—Eh! oui... le satellite de Procyon.

Il sembla qu'un ouragan se ruait par la porte de la cabine (p. 148).

À partir de ce moment, il ne prononça plus un seul mot, le corps penché en avant, tout frémissant d'impatience, l'œil dilaté collé au télescope tandis que sa main traçait fébrilement sur le bloc-notes placé devant lui, des chiffres et des signes géométriques...

Il était là depuis six heures environ, immobile, sans que ses lèvres se fussent desserrées une seule fois, ignorant la présence de Séléna qui, toute triste de l'abandon en lequel la laissait Gontran depuis deux jours, demeurait assise, résignée, dans un coin de la cabine, lorsque Fricoulet entra sur la pointe du pied.

La jeune fille mit un doigt sur sa bouche pour recommander le silence à l'ingénieur, lorsque, en ce moment même, la voix d'Ossipoff se fit entendre, découragée.

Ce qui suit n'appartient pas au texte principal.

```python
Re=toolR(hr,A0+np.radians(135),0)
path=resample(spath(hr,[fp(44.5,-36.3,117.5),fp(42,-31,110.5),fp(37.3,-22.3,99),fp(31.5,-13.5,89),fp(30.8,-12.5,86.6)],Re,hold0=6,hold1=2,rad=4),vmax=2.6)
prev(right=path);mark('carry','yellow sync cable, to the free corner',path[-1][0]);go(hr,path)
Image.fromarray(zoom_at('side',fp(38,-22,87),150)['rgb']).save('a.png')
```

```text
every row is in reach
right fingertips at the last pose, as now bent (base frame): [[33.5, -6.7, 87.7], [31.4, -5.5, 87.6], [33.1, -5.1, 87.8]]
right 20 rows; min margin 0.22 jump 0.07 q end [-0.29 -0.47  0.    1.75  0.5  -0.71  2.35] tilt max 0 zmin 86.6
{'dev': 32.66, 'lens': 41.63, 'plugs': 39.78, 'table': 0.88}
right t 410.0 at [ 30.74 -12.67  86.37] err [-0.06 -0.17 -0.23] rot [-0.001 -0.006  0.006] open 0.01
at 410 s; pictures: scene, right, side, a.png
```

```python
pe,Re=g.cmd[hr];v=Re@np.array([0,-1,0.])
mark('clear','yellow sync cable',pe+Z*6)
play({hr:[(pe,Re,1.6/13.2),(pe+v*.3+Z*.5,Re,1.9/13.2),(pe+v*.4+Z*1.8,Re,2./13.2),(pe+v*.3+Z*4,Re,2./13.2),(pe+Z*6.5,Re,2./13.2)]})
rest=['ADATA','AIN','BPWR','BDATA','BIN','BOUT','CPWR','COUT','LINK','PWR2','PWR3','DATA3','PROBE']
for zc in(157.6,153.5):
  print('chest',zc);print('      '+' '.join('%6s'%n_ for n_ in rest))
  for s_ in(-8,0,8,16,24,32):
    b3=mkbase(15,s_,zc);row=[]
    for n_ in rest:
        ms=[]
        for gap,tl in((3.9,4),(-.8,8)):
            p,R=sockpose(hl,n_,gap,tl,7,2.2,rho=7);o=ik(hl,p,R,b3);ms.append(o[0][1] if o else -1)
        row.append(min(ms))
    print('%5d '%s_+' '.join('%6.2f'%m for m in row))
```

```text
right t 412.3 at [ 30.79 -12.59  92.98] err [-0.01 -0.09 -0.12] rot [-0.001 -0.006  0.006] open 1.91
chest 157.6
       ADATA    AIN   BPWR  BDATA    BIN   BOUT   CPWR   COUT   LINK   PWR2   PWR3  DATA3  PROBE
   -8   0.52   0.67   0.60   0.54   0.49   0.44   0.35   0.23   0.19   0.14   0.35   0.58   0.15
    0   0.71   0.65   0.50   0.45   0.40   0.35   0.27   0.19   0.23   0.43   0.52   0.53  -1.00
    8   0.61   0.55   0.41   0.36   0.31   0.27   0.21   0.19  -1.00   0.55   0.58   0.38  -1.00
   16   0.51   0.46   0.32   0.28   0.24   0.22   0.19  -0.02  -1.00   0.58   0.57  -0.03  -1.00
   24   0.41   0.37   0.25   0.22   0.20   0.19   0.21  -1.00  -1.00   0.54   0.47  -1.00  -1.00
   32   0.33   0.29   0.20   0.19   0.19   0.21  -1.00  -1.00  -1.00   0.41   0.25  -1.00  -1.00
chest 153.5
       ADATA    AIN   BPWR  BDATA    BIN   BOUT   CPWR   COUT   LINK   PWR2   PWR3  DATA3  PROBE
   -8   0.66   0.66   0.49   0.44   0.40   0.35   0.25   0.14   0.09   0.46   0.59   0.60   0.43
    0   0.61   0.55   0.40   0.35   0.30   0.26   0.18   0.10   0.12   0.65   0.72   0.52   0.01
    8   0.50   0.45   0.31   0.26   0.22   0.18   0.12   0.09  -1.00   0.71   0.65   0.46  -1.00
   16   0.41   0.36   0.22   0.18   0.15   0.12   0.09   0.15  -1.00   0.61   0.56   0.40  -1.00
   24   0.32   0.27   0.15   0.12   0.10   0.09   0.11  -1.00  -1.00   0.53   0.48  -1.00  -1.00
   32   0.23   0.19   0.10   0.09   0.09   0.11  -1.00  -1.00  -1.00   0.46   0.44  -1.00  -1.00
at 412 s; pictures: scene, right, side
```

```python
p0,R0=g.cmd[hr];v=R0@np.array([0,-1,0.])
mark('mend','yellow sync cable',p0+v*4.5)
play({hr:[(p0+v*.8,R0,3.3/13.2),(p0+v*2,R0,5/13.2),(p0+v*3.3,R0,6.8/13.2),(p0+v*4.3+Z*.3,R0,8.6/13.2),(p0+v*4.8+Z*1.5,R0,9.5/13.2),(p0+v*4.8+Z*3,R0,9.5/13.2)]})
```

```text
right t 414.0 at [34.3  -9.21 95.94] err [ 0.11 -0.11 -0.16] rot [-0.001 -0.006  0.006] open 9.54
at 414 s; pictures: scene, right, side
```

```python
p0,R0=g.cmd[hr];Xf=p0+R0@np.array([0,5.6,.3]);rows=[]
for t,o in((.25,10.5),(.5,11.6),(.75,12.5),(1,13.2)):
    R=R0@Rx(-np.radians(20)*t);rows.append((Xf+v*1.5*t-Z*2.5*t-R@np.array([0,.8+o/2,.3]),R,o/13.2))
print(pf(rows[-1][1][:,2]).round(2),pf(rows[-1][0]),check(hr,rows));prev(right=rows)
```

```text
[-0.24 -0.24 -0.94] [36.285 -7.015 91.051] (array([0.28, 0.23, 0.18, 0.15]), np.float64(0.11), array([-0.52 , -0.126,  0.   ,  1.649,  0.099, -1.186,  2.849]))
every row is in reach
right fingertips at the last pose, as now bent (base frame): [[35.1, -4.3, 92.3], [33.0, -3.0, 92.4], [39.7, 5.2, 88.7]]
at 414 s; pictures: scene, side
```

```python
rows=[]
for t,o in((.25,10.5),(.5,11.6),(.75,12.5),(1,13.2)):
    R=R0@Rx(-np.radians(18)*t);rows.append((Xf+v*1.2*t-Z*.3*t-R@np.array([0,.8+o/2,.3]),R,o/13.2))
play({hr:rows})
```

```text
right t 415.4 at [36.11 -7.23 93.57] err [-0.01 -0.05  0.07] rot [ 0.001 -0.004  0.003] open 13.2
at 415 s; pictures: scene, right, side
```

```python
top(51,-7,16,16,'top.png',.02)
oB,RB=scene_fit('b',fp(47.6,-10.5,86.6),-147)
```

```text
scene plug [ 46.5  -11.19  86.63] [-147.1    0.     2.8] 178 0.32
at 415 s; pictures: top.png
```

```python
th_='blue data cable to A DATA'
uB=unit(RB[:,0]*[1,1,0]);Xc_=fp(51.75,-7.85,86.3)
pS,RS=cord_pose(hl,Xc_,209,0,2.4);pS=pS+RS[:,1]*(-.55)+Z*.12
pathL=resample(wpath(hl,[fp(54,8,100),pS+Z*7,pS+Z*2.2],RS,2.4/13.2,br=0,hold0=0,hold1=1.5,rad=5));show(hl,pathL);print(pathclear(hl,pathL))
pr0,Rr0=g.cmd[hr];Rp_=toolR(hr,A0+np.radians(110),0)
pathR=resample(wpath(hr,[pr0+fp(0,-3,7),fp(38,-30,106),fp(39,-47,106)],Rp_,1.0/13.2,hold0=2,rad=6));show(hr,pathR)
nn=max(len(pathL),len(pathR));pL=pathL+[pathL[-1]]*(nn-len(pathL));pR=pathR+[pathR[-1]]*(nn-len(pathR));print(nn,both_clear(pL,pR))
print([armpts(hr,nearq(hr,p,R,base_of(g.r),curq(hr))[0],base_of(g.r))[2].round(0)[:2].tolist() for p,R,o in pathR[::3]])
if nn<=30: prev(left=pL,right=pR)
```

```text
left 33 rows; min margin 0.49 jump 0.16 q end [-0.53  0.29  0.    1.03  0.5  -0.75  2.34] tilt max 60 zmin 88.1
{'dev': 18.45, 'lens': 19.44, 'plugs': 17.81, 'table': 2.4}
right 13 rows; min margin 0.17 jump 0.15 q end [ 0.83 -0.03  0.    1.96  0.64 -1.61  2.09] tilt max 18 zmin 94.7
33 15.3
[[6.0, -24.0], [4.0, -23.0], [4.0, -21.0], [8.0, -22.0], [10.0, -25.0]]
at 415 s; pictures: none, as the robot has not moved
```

—Rien... je ne vois rien... et cependant Struve est bien affirmatif...

—Trop, monsieur Ossipoff, beaucoup trop, ne put s'empêcher de dire Fricoulet, car, à la vérification faite à l'aide de télescopes plus puissants que ceux de l'observatoire de Pulkowa, son affirmation a été reconnue erronée...

Le vieillard se dressa comme mû par un ressort et, dardant sur Fricoulet un regard flamboyant:

—Erronée! s'exclama-t-il... pendant plus de deux ans, Otto Struve a observé le compagnon de Procyon...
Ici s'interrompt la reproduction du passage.